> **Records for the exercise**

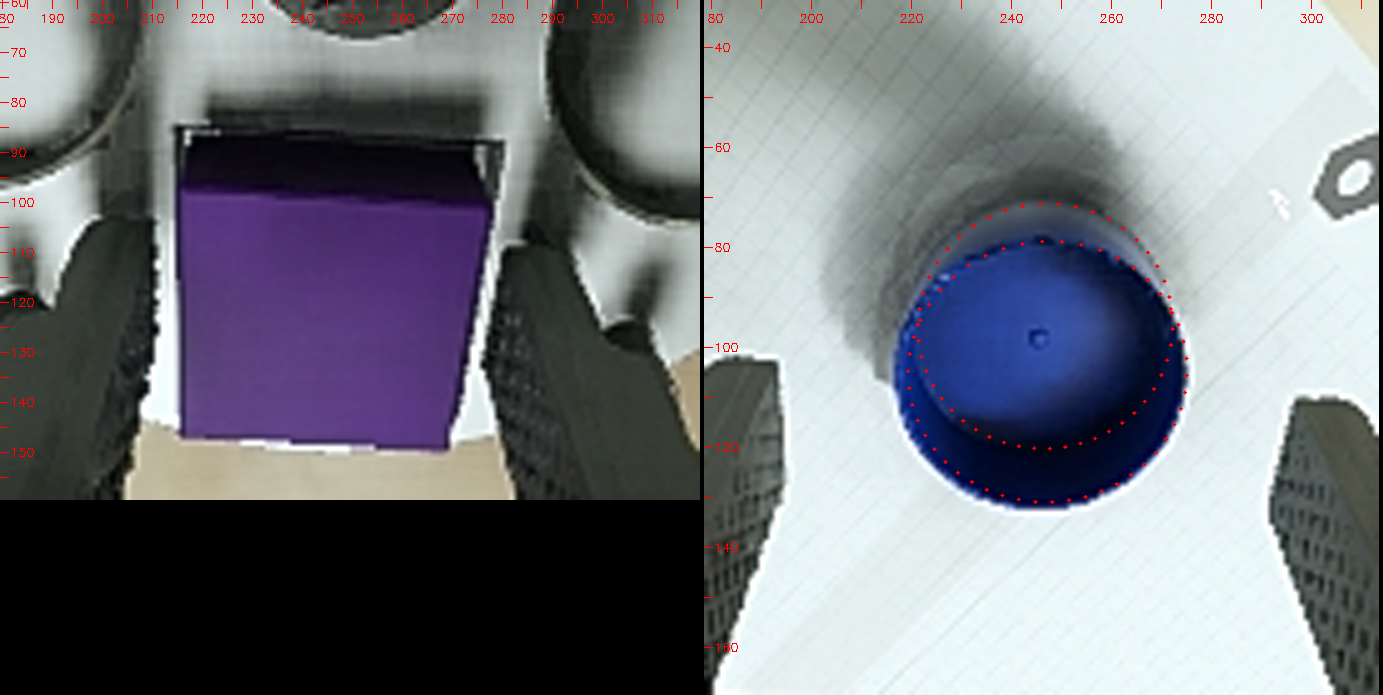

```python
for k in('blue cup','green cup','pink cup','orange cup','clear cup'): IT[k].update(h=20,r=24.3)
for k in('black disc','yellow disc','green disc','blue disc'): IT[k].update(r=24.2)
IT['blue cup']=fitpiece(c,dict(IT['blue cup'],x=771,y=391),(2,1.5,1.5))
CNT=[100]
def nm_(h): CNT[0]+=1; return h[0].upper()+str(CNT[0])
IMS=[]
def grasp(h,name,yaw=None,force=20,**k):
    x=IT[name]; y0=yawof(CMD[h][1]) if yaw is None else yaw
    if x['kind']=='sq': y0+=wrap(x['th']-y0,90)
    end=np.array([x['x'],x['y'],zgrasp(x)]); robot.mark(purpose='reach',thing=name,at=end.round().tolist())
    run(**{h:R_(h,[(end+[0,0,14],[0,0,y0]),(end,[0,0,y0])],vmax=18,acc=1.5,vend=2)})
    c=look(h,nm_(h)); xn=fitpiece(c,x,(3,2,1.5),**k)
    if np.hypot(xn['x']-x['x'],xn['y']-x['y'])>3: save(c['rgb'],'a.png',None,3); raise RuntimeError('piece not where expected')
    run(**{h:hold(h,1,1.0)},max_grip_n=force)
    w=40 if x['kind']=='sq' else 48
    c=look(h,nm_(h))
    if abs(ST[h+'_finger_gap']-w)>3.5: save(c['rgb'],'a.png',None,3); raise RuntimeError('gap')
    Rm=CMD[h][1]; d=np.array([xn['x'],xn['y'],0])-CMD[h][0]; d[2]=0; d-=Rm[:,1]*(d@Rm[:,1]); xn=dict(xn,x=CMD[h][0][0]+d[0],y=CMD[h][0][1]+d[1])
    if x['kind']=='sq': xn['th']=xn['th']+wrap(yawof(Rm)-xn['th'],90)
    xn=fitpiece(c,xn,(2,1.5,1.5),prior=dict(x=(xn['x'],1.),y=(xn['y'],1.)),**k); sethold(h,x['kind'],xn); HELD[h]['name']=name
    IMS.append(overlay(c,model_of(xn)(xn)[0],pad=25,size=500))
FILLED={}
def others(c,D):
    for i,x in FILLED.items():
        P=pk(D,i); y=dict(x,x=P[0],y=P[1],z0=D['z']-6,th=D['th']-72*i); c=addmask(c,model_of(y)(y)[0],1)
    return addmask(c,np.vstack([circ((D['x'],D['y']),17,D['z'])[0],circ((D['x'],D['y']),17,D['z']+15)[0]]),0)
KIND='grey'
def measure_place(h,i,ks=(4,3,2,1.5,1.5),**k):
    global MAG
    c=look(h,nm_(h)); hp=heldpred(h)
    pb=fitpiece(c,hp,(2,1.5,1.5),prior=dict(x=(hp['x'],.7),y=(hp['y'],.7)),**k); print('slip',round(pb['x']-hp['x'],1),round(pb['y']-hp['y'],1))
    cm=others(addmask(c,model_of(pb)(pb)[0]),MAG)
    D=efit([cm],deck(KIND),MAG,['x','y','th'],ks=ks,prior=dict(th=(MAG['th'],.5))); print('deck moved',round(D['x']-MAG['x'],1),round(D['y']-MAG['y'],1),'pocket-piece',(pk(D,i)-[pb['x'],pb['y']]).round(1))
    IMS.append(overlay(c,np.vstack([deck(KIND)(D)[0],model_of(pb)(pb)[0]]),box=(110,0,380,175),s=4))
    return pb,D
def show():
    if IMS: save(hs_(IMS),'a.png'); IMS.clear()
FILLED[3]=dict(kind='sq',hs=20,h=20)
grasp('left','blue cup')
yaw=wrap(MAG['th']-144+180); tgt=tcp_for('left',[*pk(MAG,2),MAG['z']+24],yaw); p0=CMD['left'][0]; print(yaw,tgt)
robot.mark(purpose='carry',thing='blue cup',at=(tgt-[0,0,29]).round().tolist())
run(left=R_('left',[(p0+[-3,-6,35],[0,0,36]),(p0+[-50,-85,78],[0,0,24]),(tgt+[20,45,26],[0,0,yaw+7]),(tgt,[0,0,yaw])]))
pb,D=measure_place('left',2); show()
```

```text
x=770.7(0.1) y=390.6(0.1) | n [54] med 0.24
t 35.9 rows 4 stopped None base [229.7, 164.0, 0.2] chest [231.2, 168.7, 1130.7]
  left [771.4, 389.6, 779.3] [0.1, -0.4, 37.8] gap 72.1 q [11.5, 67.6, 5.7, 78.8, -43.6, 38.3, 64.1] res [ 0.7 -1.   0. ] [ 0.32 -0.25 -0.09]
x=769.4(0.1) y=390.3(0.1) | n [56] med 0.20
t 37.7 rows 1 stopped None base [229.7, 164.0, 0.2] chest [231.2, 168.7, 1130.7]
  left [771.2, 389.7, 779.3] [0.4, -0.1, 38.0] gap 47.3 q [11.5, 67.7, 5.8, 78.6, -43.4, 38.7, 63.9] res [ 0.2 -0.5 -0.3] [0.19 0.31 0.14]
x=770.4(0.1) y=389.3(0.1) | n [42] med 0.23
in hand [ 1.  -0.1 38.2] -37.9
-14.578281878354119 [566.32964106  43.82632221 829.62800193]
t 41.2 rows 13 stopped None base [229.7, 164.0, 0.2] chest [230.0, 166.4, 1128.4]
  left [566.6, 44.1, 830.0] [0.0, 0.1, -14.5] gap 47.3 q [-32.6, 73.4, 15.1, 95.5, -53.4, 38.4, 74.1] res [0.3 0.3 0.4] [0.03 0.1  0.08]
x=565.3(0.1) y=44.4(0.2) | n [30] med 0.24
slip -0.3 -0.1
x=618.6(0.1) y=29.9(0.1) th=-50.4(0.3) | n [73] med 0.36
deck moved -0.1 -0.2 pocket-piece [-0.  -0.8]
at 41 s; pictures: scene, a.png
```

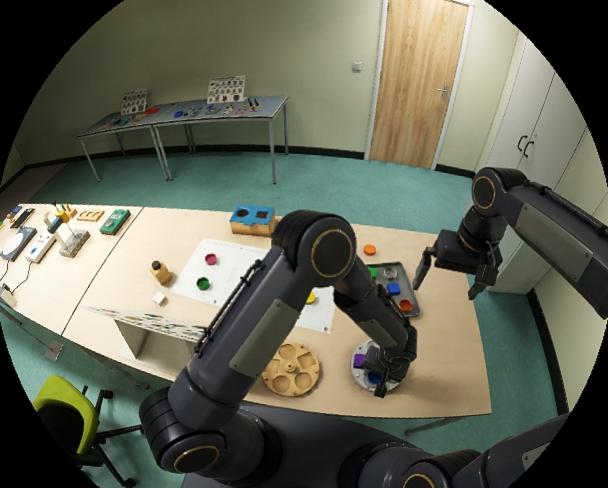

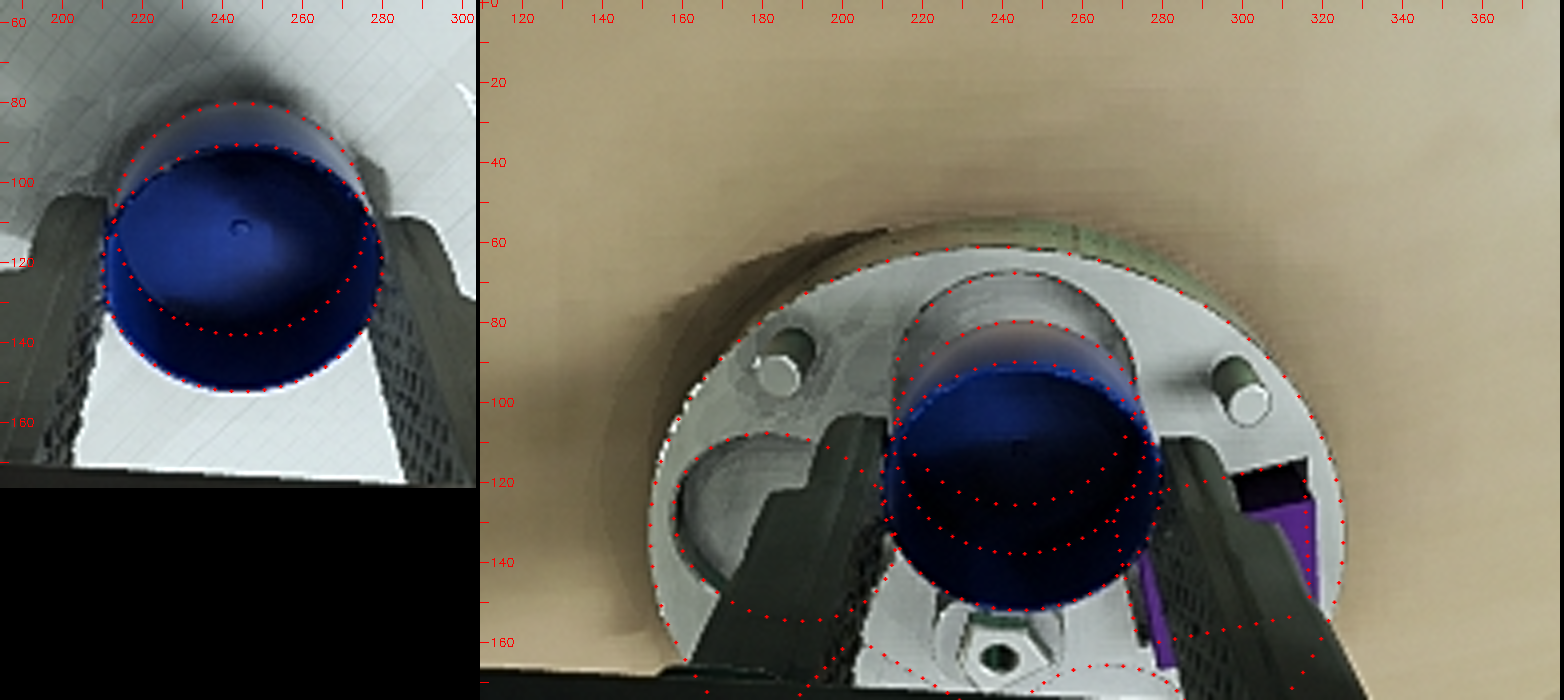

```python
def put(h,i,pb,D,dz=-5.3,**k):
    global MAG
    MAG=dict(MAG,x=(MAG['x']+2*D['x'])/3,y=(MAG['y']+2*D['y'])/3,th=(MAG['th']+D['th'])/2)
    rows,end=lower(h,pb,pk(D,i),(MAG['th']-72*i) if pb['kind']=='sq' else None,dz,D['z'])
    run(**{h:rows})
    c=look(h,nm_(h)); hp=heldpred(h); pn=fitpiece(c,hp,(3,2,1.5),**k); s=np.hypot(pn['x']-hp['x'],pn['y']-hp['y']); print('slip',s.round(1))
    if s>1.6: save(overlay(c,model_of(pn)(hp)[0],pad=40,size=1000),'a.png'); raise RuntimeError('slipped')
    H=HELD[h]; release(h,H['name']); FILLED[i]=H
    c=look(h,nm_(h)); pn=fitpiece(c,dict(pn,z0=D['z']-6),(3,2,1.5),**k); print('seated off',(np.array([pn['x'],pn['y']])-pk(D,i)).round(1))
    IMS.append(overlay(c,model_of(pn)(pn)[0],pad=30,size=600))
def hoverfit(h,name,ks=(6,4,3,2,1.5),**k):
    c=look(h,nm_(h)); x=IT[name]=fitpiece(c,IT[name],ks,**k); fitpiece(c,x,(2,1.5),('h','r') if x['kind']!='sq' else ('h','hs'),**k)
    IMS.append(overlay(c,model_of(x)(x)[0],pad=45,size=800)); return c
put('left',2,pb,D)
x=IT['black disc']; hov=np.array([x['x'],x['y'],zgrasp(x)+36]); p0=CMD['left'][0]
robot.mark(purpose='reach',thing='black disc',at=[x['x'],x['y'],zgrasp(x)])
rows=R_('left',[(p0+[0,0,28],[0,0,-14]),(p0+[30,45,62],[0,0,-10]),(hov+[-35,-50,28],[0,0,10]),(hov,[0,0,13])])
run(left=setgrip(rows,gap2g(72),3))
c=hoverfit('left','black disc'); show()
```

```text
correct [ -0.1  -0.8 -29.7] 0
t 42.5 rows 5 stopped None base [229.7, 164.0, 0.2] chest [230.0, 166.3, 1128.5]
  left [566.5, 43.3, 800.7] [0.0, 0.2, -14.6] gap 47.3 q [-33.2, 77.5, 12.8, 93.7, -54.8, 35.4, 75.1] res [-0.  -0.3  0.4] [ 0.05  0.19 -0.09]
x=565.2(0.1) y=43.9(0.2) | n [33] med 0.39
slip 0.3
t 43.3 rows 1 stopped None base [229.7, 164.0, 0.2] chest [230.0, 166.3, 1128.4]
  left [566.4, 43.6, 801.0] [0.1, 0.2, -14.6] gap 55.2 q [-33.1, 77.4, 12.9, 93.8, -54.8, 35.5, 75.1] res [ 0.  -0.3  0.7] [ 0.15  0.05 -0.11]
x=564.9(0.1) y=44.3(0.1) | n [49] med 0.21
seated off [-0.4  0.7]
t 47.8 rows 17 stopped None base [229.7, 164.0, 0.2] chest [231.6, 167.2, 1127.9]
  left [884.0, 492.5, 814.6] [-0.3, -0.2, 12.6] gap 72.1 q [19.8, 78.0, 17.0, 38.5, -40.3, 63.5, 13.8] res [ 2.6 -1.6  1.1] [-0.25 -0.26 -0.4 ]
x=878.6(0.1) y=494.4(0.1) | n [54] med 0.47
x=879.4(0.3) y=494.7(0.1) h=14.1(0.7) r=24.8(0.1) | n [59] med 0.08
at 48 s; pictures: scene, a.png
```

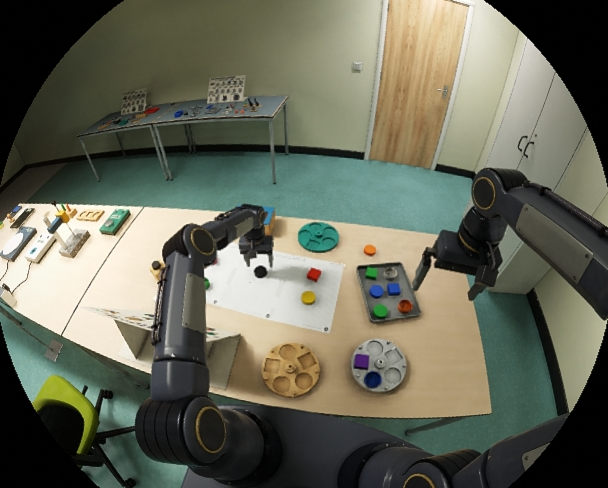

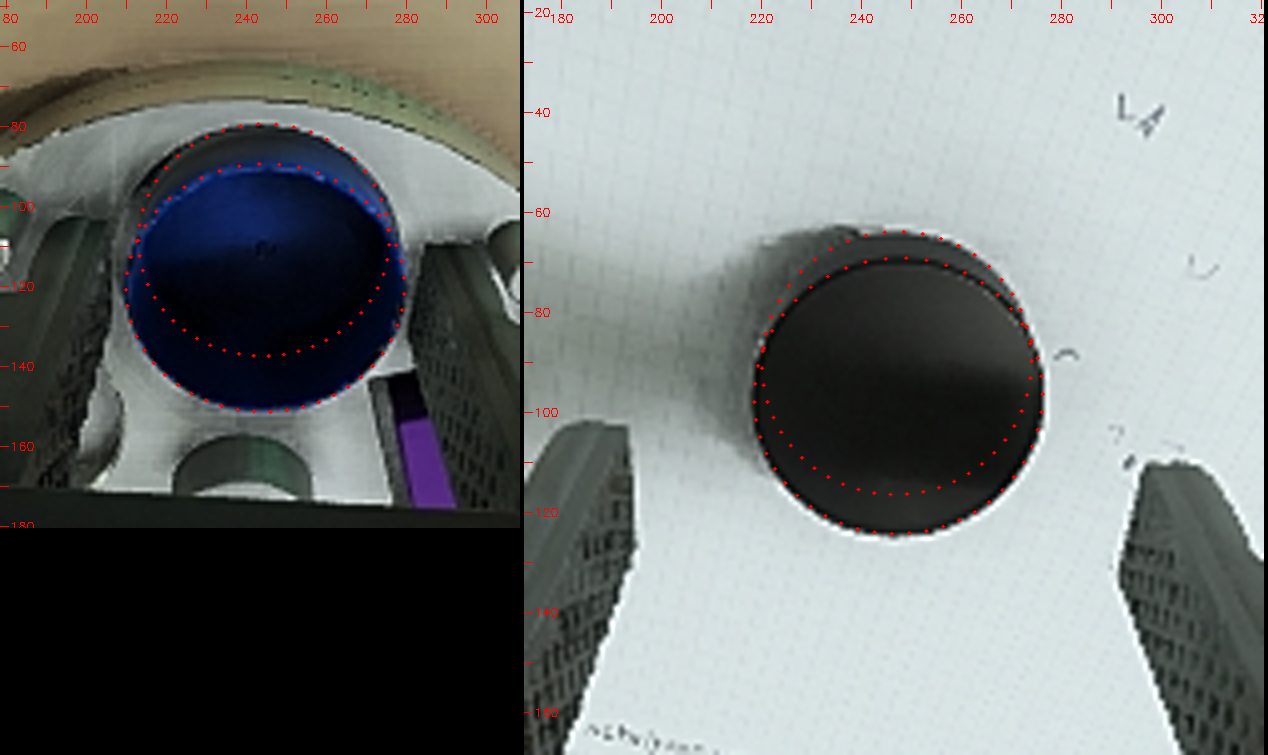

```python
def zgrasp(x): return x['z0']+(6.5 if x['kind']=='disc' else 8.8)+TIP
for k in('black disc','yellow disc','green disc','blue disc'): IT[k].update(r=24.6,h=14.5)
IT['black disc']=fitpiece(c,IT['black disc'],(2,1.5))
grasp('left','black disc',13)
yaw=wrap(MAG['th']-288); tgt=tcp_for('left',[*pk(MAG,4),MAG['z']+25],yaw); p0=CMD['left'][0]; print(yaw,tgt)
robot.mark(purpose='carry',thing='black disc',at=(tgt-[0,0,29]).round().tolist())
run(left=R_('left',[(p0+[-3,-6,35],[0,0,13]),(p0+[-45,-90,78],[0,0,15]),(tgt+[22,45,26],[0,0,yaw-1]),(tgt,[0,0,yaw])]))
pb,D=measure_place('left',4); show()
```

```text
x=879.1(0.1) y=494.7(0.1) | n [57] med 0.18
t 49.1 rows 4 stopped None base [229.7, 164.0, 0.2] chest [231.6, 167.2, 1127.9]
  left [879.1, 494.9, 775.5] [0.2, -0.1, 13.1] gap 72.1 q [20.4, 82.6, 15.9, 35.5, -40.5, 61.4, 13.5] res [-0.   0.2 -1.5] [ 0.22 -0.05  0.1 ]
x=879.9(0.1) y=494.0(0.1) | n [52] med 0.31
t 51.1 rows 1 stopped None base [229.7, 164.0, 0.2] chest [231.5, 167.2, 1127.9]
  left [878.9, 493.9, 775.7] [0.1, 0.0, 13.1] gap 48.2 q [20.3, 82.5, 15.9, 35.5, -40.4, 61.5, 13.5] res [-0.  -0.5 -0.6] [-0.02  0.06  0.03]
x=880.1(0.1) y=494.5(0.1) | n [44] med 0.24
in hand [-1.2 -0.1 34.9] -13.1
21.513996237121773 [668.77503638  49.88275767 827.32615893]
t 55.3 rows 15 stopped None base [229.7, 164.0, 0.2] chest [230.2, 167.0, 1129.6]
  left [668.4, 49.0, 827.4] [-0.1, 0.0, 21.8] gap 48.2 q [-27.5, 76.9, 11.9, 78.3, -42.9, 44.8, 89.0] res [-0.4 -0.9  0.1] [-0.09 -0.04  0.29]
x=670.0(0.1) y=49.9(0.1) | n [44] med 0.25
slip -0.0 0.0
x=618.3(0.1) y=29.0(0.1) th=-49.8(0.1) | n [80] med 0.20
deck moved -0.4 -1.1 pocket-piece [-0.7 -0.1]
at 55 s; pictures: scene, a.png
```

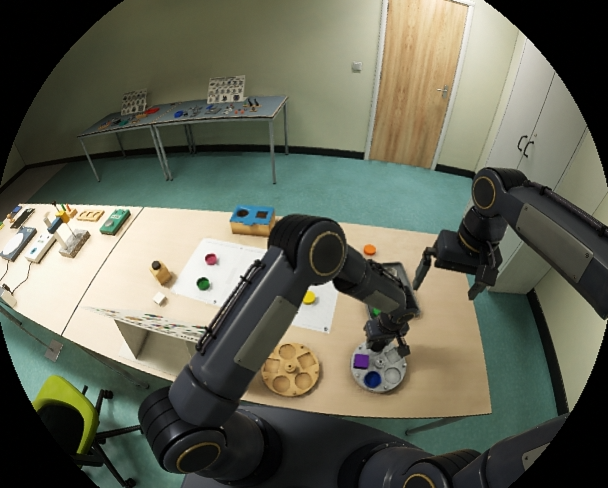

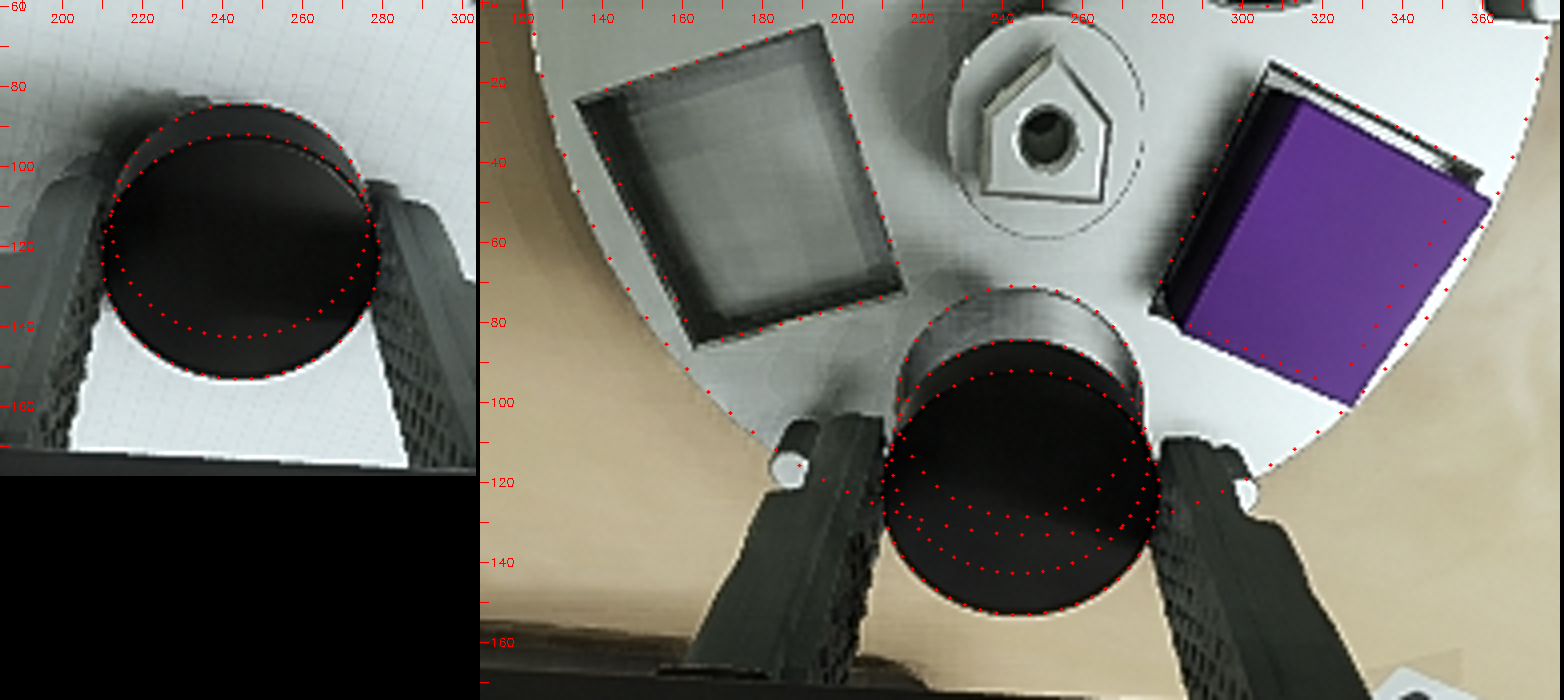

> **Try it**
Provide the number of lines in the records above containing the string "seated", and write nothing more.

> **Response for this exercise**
2